What did Plato mean by saying that what we think of as reality is not reality?

Plato believed in a world of ideal forms of which the details of the world we can perceive with our senses are a poor copy. Numbers and geometrical shapes are examples of ideal forms. And he also believed in an ethical ideal which he referred to as the Form of the Good.

So the cave analogy seems to be saying that what we take to be real blinds us to what is ideal.

We could see the cave analogy as a bit of a confidence trick. If the ideal forms exist only in the imagination, maybe we are really outside the cinema living in the real world and he is trying to persuade us to go into the cinema to watch a movie called Ideal Forms (not a bad title for a soft porn flick.)

Sometimes a symbol is so powerful that it transcends the ideology of the person who gives expression to it. I think this is true of the cave analogy.

Plato’s cave helped to inspire the 1999 science fiction film The Matrix. Here it turns out that humans are living in a simulated reality while actually being used as bioenergy batteries by parasitic machines.

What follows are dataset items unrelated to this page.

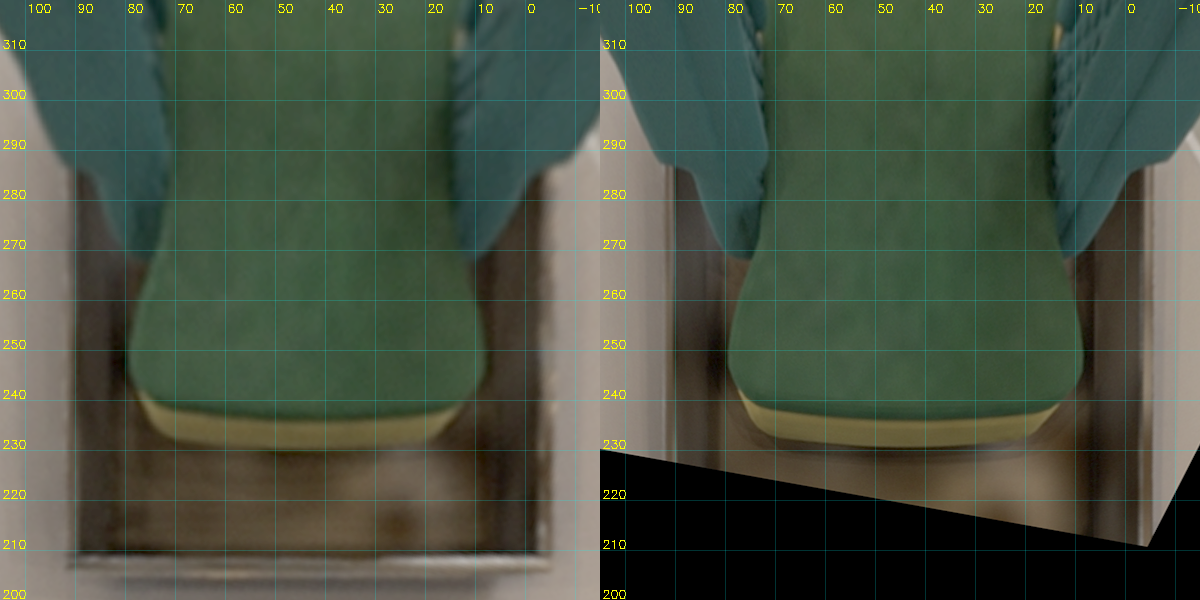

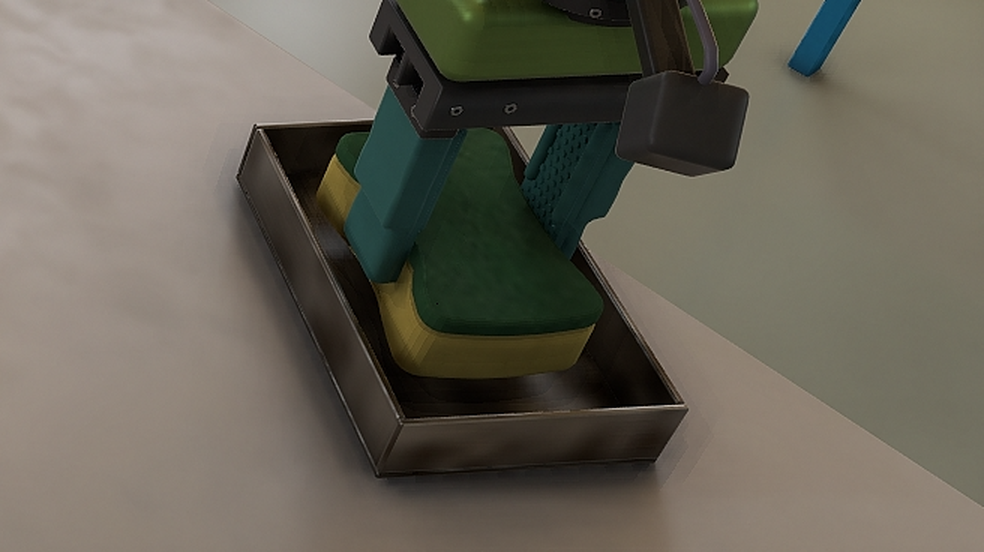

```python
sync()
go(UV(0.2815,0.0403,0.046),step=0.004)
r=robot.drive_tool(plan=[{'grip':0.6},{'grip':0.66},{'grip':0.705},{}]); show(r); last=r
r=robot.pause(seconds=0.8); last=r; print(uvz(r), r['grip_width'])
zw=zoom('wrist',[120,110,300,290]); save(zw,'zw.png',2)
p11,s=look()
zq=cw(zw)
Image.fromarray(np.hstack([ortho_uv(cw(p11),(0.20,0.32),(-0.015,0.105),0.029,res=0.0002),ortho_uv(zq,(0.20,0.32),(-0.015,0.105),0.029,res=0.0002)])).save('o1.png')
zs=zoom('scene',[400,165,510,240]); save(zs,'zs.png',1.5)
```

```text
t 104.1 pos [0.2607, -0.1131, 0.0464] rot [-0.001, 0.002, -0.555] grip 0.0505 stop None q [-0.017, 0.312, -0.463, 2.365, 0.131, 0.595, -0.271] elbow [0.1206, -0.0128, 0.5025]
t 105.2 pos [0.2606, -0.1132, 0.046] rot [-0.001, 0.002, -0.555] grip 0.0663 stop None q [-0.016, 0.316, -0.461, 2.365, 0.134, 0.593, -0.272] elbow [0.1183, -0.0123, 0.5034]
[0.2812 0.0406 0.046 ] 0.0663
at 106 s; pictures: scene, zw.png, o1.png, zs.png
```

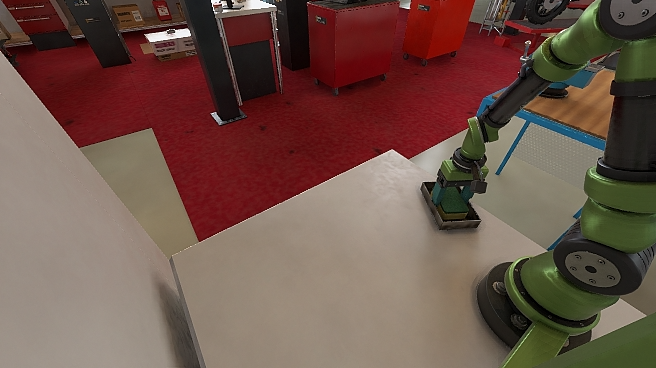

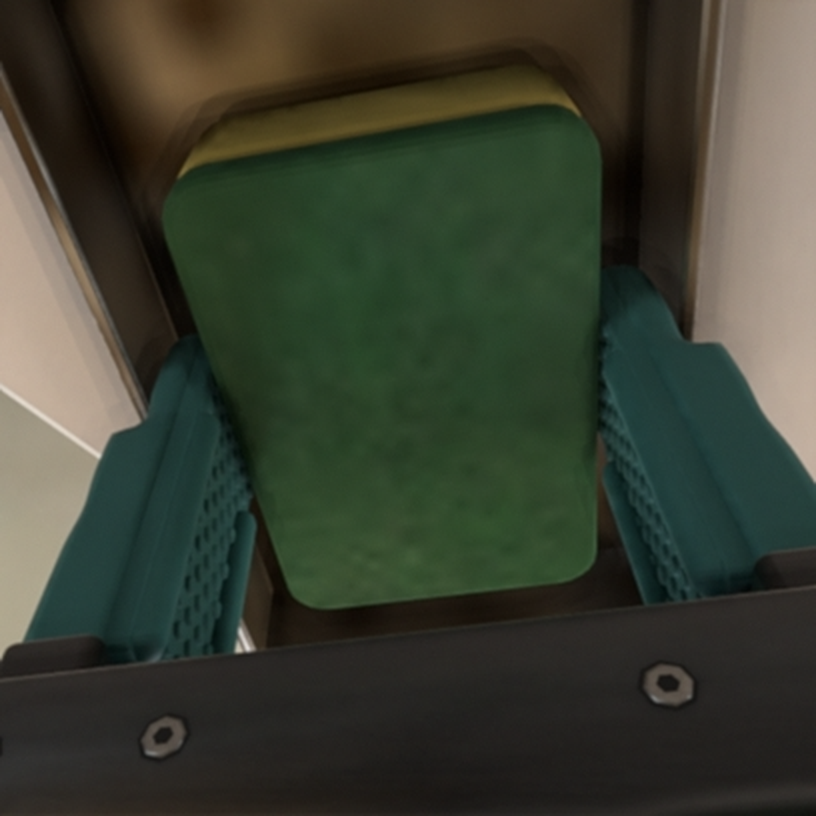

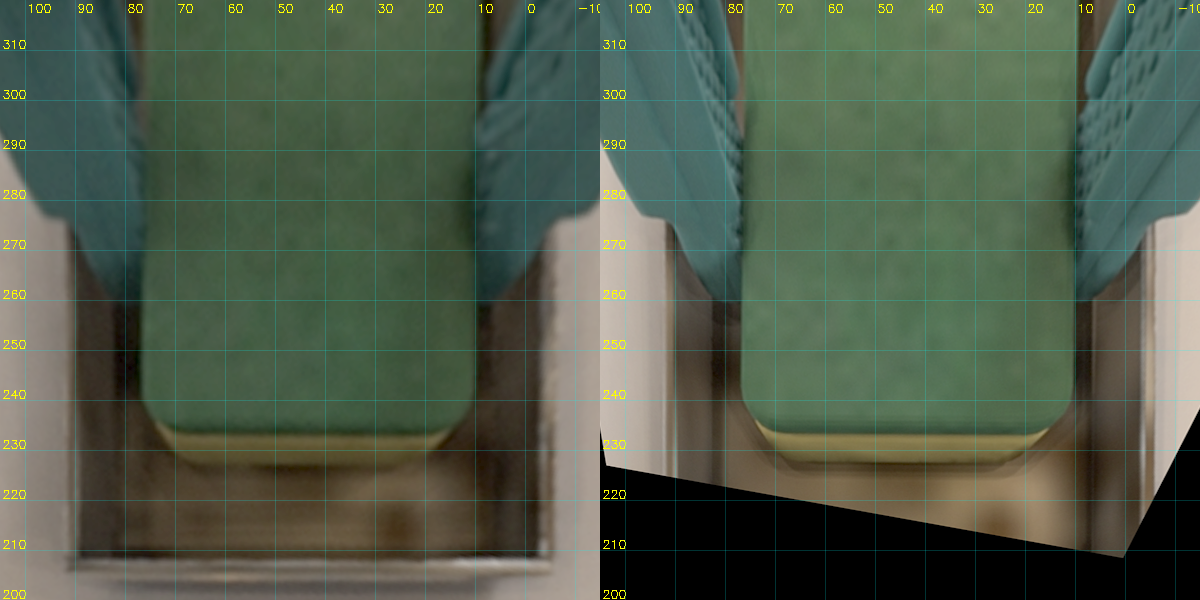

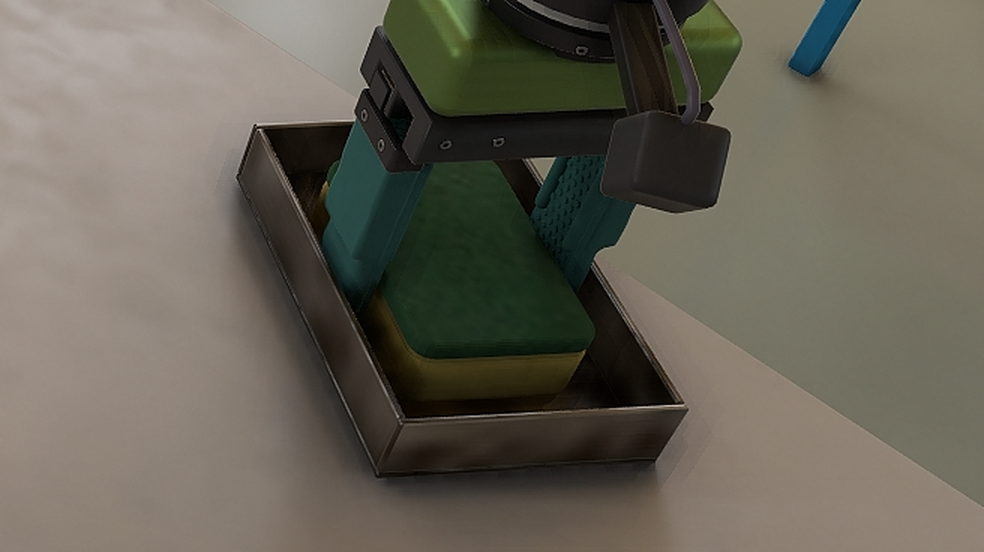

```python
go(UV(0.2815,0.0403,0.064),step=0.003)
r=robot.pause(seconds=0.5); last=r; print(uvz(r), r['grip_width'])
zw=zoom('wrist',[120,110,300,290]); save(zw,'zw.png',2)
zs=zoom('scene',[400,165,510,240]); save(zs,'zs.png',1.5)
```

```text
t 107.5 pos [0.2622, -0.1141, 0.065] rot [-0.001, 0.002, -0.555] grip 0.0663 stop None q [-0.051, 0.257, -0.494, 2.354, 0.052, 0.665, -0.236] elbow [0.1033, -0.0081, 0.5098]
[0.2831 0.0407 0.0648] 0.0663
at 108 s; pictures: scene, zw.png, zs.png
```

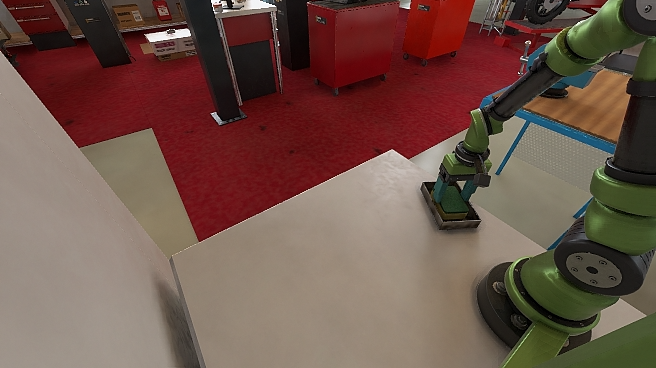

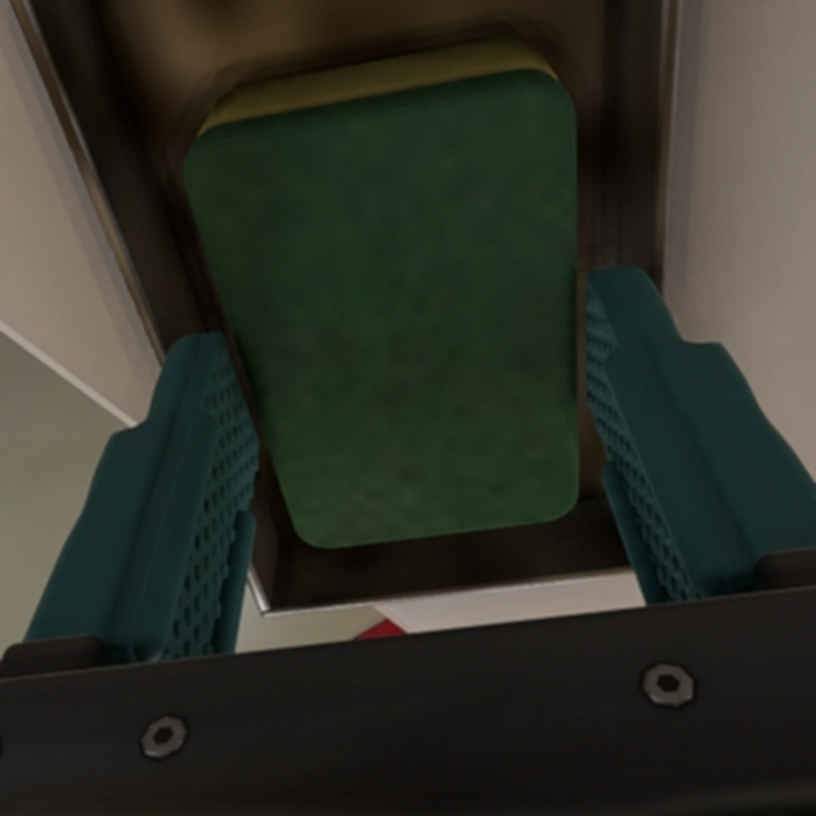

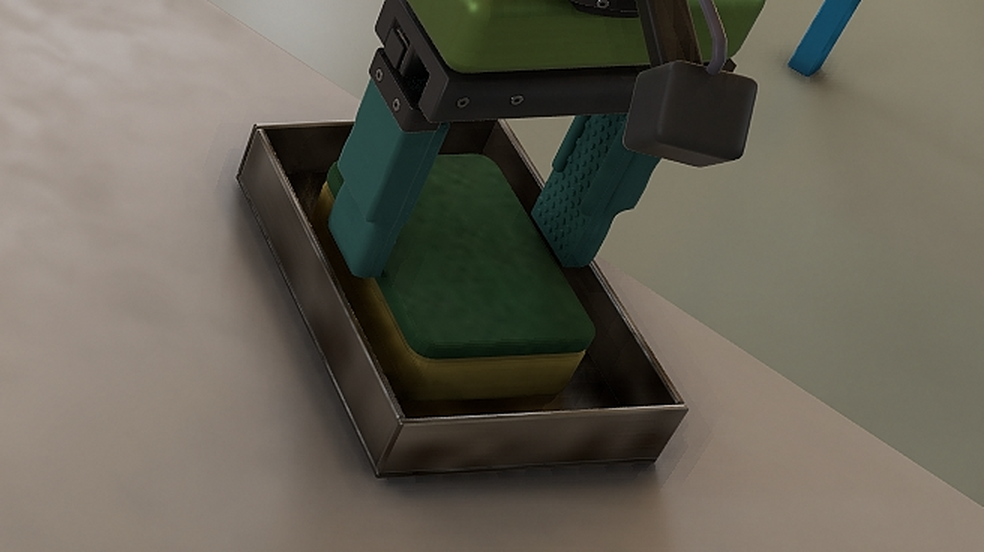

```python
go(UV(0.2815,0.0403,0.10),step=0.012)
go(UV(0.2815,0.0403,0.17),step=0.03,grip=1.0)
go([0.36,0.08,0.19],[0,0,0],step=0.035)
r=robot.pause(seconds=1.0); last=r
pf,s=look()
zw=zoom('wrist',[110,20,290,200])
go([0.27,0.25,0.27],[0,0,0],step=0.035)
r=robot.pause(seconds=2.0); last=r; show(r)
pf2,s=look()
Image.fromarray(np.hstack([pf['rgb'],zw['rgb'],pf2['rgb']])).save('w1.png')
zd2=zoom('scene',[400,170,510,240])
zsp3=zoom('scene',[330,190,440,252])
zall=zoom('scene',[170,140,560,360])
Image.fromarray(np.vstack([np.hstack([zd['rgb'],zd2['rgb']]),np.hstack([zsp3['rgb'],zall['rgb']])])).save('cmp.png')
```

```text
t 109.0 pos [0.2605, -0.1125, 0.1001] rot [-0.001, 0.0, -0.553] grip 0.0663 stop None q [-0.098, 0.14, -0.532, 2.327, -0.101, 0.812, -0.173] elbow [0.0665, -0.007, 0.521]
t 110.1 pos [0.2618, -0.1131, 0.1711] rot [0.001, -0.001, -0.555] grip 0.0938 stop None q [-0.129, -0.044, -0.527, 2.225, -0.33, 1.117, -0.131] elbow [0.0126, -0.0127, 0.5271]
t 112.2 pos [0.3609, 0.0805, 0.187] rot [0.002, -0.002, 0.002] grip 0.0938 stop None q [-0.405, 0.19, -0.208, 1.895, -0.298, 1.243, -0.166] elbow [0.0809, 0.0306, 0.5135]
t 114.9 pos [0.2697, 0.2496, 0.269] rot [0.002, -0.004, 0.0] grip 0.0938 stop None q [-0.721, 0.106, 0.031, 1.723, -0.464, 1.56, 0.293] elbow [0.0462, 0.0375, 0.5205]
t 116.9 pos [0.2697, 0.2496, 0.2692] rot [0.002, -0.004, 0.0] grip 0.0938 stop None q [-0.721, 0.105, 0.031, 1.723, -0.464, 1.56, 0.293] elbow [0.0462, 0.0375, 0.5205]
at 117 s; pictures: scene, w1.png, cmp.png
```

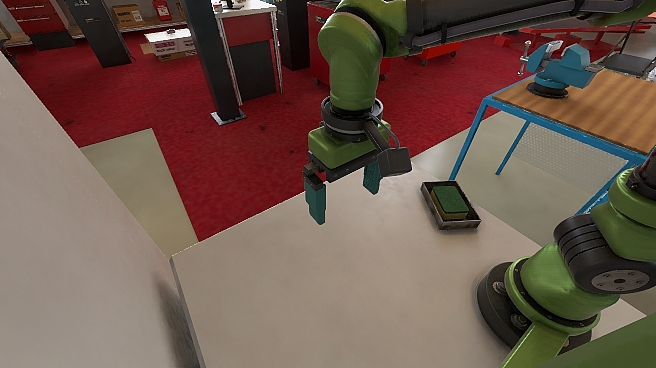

The hero Neo is given an choice to swallow a red pill which will enable him to see reality or a blue one which will allow him to go back to the illusory world.

Laurence Fishburne from The Matrix

This has provided a powerful metaphor to conspiracy theorists, libertarians, anarchists, and other critics of “the dominant paradigm.” The world is full of red pill pushers.

Is there a sense in which the world we take to be real is not real? Is there a reason such ideas resonate with us?

I think it may be helpful to turn Plato on his head. What keeps us from seeing reality is that we are blinded by abstract forms.

Here is an example. I love the sight of a beautiful woman. Am I really seeing the woman? She is a living organism performing a vast variety of functions. She is an ecosystem within which live a multitude of other living things. She is a conscious entity alive with emotions, memories, thoughts and desires. She was once an egg and a sperm. One day she will be dust. Her beauty blinds me to much of this. Only as I become desensitised to it somewhat do I see more. What am I seeing when I see her beauty? What we call beautiful in a woman is generally that which gives a youthful appearance. When we were young we were free of the bitterness or egotism which blocks love. So beauty is a symbol for love. So I’m blinded to the reality by an idea - the idea of love.

All the time we project and we filter. The world we see around us is a world distorted by our needs. We will see those things which serve to boost our insecure ego and we will block out those which might threaten it.

This is particularly true if we are believers in a dogma. We maintain our belief by concentrating on that which appears to support it and evading that which contradicts it. This is known as confirmation bias.

So how can we leave the cinema and live in the real world?

We need to have a secure ego. The ego is the conscious thinking self. We put down “ego” because our ego is usually insecure and thus embattled and thus a barrier to love and truth. But our conscious thinking self can become secure enough to go wide-eyed and naked in the world.

If we don’t become secure then we may take someone’s red pill only to find that they have led us from one Matrix into another. We may be woken up to how we have been a slave of capitalism only to find ourselves a slave of socialism. We are in the cinema because it makes us feel secure. Unless we learn to provide our own security, the best we will be able to do is to go from a cinema showing one kind of a movie to one showing another.

We cultivate our own security of ego by practicing unconditional self-acceptance. Our insecurity comes from being at war with our self, feeling we need to try to control our thoughts or our emotions. We don’t need to think the right thoughts or feel the right feelings. All of us are a mess of contradictions, but when we allow ourselves to be such without judgement, a deeper and truer integrity gradually forms.

The sunshine which lights the world outside the cinema is love. Love is really being with others, not just with the forms our embattled ego needed to project onto them.